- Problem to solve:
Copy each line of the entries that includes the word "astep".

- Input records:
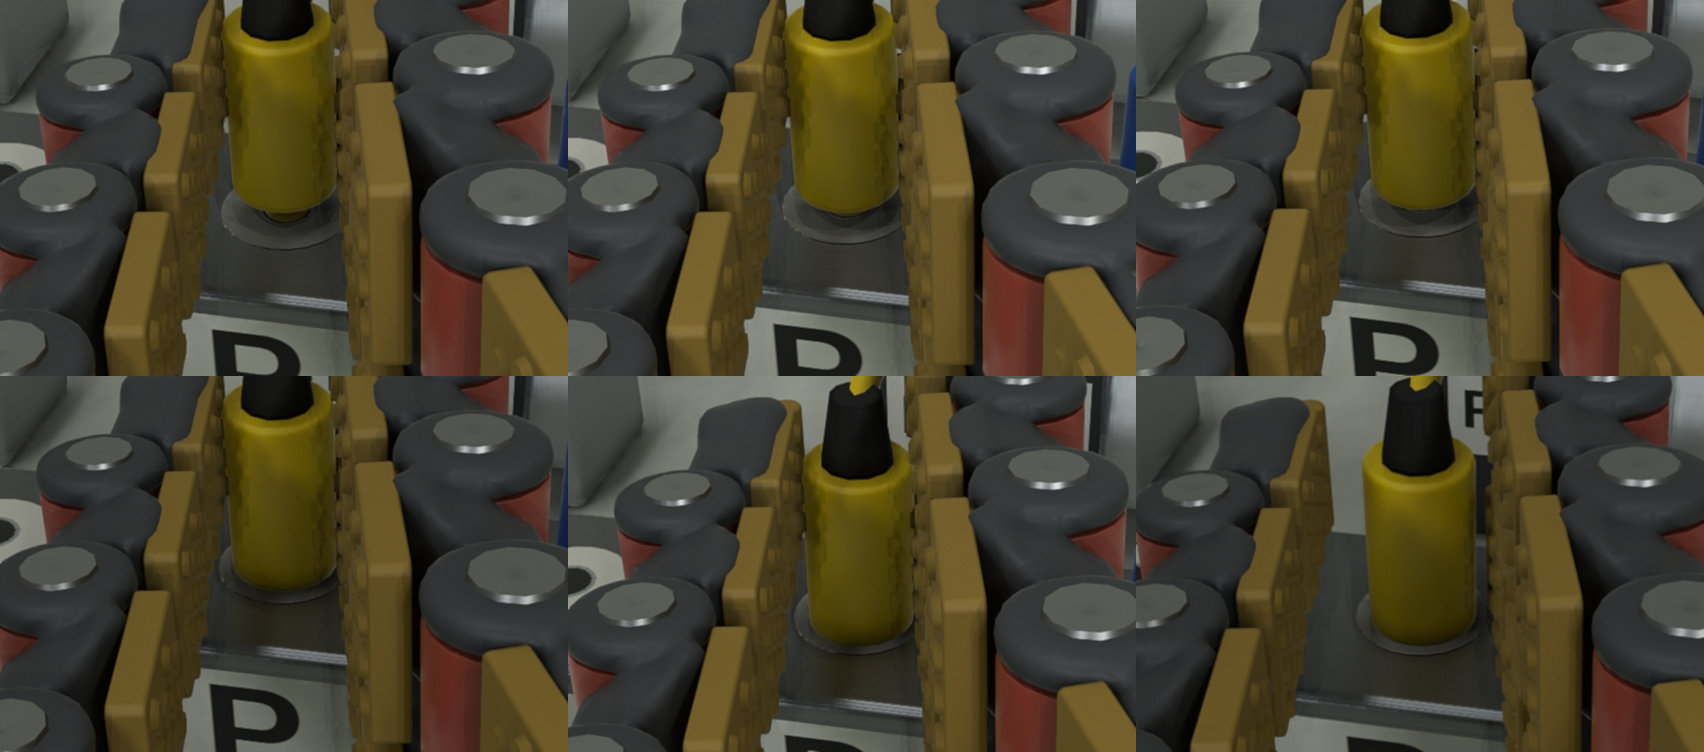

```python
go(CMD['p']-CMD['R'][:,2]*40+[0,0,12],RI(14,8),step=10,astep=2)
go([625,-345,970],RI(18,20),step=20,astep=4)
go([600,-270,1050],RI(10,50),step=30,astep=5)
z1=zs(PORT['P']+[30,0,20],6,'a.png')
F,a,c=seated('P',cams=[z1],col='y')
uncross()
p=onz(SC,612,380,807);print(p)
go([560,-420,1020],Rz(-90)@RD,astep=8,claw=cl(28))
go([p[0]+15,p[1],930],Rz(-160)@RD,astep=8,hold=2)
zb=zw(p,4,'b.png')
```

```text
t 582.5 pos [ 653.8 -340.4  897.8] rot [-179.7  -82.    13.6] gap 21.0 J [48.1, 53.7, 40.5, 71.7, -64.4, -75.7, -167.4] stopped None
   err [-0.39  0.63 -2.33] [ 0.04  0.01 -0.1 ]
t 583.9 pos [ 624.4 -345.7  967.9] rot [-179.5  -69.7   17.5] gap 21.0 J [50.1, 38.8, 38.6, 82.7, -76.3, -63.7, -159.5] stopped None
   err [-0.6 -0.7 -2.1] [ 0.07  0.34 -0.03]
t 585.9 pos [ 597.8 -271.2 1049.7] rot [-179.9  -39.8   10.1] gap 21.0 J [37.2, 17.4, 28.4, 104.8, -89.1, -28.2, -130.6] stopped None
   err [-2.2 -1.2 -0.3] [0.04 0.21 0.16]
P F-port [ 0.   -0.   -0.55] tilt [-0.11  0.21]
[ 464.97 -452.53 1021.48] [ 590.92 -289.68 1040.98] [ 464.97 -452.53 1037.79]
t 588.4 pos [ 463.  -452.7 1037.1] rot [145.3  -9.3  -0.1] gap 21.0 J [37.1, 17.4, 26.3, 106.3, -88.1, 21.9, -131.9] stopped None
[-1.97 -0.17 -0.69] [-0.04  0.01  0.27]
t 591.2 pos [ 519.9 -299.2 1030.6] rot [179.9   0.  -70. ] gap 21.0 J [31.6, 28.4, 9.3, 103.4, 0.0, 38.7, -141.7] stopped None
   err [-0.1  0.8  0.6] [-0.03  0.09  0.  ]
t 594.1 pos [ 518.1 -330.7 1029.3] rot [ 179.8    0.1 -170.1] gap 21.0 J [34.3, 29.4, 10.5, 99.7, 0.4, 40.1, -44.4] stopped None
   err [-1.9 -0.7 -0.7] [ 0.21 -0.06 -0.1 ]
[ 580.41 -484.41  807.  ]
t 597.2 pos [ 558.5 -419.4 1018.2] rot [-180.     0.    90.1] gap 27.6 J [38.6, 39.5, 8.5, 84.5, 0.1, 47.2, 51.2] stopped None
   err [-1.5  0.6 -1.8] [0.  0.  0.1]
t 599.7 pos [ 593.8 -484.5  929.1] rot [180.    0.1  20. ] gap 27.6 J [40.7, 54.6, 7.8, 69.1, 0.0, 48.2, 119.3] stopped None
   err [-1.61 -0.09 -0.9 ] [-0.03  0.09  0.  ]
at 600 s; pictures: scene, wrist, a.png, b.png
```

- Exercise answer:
go(CMD['p']-CMD['R'][:,2]*40+[0,0,12],RI(14,8),step=10,astep=2)
go([625,-345,970],RI(18,20),step=20,astep=4)
go([600,-270,1050],RI(10,50),step=30,astep=5)
go([560,-420,1020],Rz(-90)@RD,astep=8,claw=cl(28))
go([p[0]+15,p[1],930],Rz(-160)@RD,astep=8,hold=2)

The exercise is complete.